“Two robbers breaking into a museum, devastating, looting and burning, leaving laughing hand-in-hand with their bags full of treasures; one of the robbers is called France and the other Britain.”
Horse Head.
One of the dangers of not remembering the past is the risk of repetition of the past as a surprise. Some African countries may run this risk, especially those States where there is no cultivation of the knowledge of the past; where history is not considered important and indeed where some believe the ‘past is the past’. Some even do not want to teach history in the primary schools. The Chinese obviously do not run such a risk. Their artists and intellectuals are very conscious of their history and incorporate the historic experience of their people in their work. Such a demonstration can be seen in the current display of the work of the critical Chinese artist Ai Weiwei in the grounds of the Belvedere Museum, Vienna. Ai Weiwei, a great artist with inexhaustible ideas, has had many problems with his government.
Dog Head.
The display of the installation, Circle of Animals/Zodiac Heads, in the Belvedere grounds is presented as part of the exhibition of Ai Weiwei, at the nearby 21er Haus museum, entitled Transformation-Translocation that runs from July 14 to Nov.20, 2016.
Rabbit Head.
Readers will no doubt remember the atrocious attack of a combined Anglo-French army that invaded Beijing in 1860 as part of an imperialist attempt to force China to agree to Western imperialist exigencies relating to production and consumption of opium in China. This is probably the worst case of cultural looting and destruction in the modern history of mankind. (2)
Rooster Head
Each of the sculptures displayed in Vienna represents one of the original 12 Zodiac heads that were looted in 1860 from the Summer Palace in 1860 by an invading Anglo-French army. In the meanwhile, China has recovered many of the looted objects through expensive purchases in the West. The French business tycoon, François Pinault returned in 2013 two of the Zodiac heads as gifts to China. This noble gesture has not been followed by other holders of looted of Chinese artefacts that fill Western museums. It appears Western morality or at least contemporary Western morality does not encourage such gestures. Bernard Brizay mentions in his informative book, Le Sac du Palais d’Été (2003, Editions du Rocher) that the Chinese estimate the number of artefacts looted at the Summer Palace to be at least one million spread in 200 museums in forty-seven countries, including the British Museum, London, and the Musée Guimet, Paris.

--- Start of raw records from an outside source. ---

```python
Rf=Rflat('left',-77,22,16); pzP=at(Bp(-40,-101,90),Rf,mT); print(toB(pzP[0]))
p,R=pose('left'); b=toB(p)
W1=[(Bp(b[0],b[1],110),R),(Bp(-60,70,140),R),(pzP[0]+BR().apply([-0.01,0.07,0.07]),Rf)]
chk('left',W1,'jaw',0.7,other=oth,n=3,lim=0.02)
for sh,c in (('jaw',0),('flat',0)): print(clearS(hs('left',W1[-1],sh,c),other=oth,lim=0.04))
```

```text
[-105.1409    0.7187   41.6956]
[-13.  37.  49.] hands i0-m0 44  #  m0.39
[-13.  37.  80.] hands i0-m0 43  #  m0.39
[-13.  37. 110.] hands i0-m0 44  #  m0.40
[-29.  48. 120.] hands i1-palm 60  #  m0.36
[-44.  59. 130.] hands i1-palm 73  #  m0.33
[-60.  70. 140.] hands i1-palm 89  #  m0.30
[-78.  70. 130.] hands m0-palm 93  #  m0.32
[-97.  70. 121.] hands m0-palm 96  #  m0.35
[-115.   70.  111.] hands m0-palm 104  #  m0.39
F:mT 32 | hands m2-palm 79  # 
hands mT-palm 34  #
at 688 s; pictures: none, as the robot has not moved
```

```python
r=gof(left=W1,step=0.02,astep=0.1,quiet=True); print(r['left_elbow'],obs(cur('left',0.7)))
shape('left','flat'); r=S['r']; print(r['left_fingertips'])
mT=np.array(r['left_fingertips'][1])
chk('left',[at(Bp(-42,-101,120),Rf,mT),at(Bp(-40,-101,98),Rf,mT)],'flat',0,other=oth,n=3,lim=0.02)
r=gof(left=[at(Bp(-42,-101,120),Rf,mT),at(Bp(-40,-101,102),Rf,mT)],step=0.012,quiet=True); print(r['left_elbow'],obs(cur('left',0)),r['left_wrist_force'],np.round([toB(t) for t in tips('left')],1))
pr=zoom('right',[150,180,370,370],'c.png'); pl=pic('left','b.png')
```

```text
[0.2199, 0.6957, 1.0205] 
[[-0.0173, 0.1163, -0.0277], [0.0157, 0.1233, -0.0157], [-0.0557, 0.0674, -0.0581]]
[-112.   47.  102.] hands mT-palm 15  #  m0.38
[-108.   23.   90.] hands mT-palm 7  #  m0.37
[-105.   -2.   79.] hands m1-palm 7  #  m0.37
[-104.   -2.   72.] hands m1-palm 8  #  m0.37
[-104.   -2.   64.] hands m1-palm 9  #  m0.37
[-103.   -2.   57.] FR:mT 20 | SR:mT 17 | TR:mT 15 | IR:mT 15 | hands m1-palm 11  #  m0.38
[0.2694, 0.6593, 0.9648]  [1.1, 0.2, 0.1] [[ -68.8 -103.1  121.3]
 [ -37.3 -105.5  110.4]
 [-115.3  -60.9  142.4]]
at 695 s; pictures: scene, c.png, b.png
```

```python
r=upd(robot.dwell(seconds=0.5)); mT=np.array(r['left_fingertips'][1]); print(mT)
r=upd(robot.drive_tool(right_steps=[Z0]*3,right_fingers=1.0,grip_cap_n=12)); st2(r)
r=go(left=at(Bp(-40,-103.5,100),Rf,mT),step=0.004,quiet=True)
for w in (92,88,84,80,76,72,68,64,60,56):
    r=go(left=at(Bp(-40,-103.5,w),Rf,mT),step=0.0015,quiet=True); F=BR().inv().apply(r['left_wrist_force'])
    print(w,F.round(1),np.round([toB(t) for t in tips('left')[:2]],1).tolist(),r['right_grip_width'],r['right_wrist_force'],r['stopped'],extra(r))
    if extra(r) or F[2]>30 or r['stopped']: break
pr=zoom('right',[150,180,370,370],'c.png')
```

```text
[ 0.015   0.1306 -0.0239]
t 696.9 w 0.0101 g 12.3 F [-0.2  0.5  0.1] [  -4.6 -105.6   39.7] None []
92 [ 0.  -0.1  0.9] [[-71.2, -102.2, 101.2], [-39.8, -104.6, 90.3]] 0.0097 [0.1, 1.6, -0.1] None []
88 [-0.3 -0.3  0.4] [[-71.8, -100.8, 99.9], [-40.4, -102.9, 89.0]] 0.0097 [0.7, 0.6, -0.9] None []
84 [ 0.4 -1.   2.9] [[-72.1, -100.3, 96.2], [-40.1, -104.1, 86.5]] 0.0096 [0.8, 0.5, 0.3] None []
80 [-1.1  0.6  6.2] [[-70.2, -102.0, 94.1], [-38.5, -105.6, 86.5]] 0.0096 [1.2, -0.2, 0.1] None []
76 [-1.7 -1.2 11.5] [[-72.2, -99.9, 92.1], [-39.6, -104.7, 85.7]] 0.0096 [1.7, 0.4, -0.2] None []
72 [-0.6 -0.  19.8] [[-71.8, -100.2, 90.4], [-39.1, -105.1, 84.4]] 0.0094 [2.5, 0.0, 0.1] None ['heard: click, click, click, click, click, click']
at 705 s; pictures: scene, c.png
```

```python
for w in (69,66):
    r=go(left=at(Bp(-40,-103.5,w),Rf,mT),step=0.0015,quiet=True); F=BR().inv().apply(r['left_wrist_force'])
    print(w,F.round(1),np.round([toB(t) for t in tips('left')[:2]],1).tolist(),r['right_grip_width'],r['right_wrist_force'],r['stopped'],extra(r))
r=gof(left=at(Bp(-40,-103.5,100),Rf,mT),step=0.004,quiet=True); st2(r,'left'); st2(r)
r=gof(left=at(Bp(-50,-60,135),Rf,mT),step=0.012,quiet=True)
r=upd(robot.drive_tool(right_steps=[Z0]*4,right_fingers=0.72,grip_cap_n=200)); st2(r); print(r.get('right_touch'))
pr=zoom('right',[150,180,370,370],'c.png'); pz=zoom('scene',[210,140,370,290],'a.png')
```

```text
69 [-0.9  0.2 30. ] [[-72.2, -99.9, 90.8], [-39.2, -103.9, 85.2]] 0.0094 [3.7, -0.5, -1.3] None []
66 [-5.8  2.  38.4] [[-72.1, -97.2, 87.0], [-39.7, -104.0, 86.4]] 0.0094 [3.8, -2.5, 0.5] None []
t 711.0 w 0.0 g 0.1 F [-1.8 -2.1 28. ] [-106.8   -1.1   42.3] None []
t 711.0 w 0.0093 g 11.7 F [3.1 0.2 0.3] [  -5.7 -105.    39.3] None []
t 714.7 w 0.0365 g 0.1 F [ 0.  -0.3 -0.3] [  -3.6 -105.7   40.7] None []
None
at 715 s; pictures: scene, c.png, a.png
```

We have argued that the Chinese policy of purchasing their looted artefacts at exorbitant prices from Western holders cannot be considered a model for other Asian and African countries whose looted artefacts are in Western museums and private homes. Not only do African States not have the money to spend on such purchases but there is also a moral revulsion at the idea of having to purchase your looted objects from the looters or their successors. One would be rewarding the looters for having looted the objects. Do Westerners really want us to support a morally indefensible line of action? It is true though that in matters of restitution of stolen/looted art many western intellectuals have banned morality and all notions of justice from such discussions.
Rat Head
As part of the exhibition Transformation-Translocation, Ai Weiwei has expressed his revulsion at the plight of refugees who struggled to come to Europe in 2016, many of them suffering at sea and others drowning in European waters while governments discuss their policies, as if they were in no way involved in the political and economic factors that led to the disastrous situation in the Middle East. The swim vests in the pond represent the unfortunate refugees.
Swim vests representing the refugees who lost their lives.
Basic to such injustice, in the past as in the present, is the violence exercised by the powerful: powerful States against weaker States, powerful governments or groups against weak and helpless persons, citizens and non-citizens.
After the establishment of the United Nations and the general ban of the use of force by the Charter, one could have thought a large majority of persons all over the world would renounce the use of force except where authorised by the United Nations Security Council.
A key to solving many injustices is obviously the renunciation of the use of violence. But on the evidence of the present situation, this is clearly not the case. Many are not even prepared to condemn the use of violence in the past to loot or steal cultural artefacts such as the Benin Bronzes, from weaker groups. How can we hope they will condemn the violence and injustice that have driven many from their homes? Some are even prepared to use violence against refugees fleeing from violence.
Mask of Queen-Mother Idia, looted by the British after violent invasion of Benin City, Nigeria, in 1897, now at the British Museum, London, United Kingdom of Great Britain.
Many major museums are still holding looted/stolen Chinese, Benin and other artefacts acquired through the use of violence. They do not seem to be prepared to consider the possibility and the necessity of returning some of these artefacts to their owners despite several requests to do so. Instead of trying to reach some form of acceptable arrangements with the owners, many museums and their supporters have spent the last century and decades in trying to advance indefensible arguments that in effect support and defend the initial illegal and violent acquisitions.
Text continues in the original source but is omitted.